Tidakkah terpikir bagaimana kita dapatkan banyak sekali kelebihan sifat sosial, konduite, kesederhanaan, dst, menurut orang-orang desa yang tidak pernah mereka tonjolkan, sementara kita temukan banyak sekali macam kekurangan, keculasan, kekikiran, munafik, korup, dsb orang-orang kota yang memakai banyak sekali cara mereka berusaha sembunyikan?
Terus apa yang berakibat kita bila tiba-tiba terbesit pikiran, ente ndeso jek kalok ana sih kagak dab… Jadi, betulkah Gusti Allah tidak ndeso atau jangan-jangan malah ndeso melebihi yang kita pikirkan kendesoannya, namun bila panjenengan tetap berkeyakinan jikalau ndeso itu indentik derajatnya tidak lebih tinggi menurut yang tidak ndeso, maka sebenarnya jawaban itu sudah ada dalam 'Asmaaul Husna'. Gusti Allah, Dialah yang merendahkan derajat (Al-khofidh) & Dia pulalah yang meninggikan derajat (Ar-roofi') seseorang.
Maka, hambok ben Gusti Allah memakai ke Maha MuliaanNya untuk mengkriteriakan diri sendiri kesanggupan & keberhakan diatas yang dipikirkan makhluk-Nya. Sementara bila ditanya, seseorang mana yang lebih baik mengerjakan amal ini akan tetapi maksiat itu, atau berbuat maksiat ini tetapi beramal itu, kira-kira Tuhan sayang yang mana ya, orang yang mengerjakan A atau B atau C yang tidak mengerjakan sama sekali keduanya? Jawabannya sederhana, Gusti Allah memakai sifatnya Ar-rahmaan, yang Maha Penyayang, memakai segala kelebihan & kemurahannya sudah berkomitmen untuk menyayangi / merahmati seluruh makhluk & hambanya di dunia ini baik yang anggun maupun yang kurang anggun, baik yang beramal sholih atau yang bermaksiat & munkar, sehingga hambok uwes gak perlu kita mengkotak-kotak pertanyaan yang daripada yang mana tidak ada yang ditanyakan.
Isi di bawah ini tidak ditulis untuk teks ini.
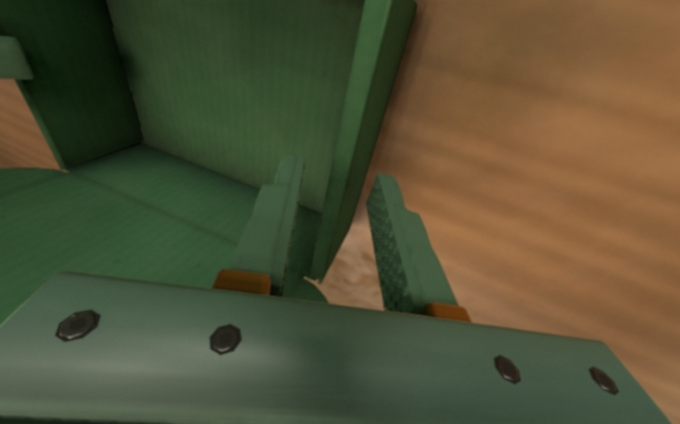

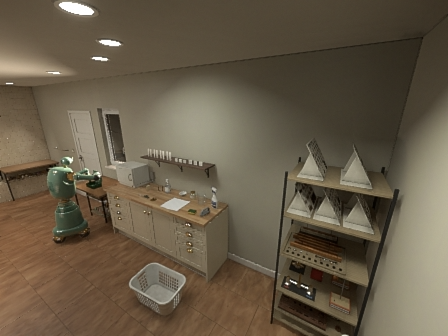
Ngene wae gampang njelaske, sekarang tolong beranjak menurut wilayah kita masing-masing untuk sementara, keluar & arahkan pandangan ke atas, iya kelangit luas memakai bintang-bintang berkelap-kelip itu, akankah kita sanggup menyia-nyiakan curahan rahmat Tuhan yang begitu luas & tidak terhitung tanpa membalas atau bahkan mengabaikannya? Pendek tutur bila kita mau sholat kemudian melihat orang ketabrak, ya tolong dulu orang baru kemudian sholat, atau ditanya sholat rajin akan tetapi korupsi, ya dijawab ya sholat & hentikan korupsi (jikalau njenengan memahami laporkan KPK), itulah bentuk konkret kita membalas rasa sayang Gusti Allah, memakai menyayangi sesama makhluk & menjalankan permintaanNya.
Akhirnya, bila kita bisa membalas & menterjemahkan Ar-rahman Nya, maka Gusti Allah akan menawarkan rasa Kasihnya memakai yang lebih dahsat lagi kepada kita seluruh sebagaimana sifat Ar-Rakhiim yang dimilikinya, di kelak yaumul kiyamah, insya Allah.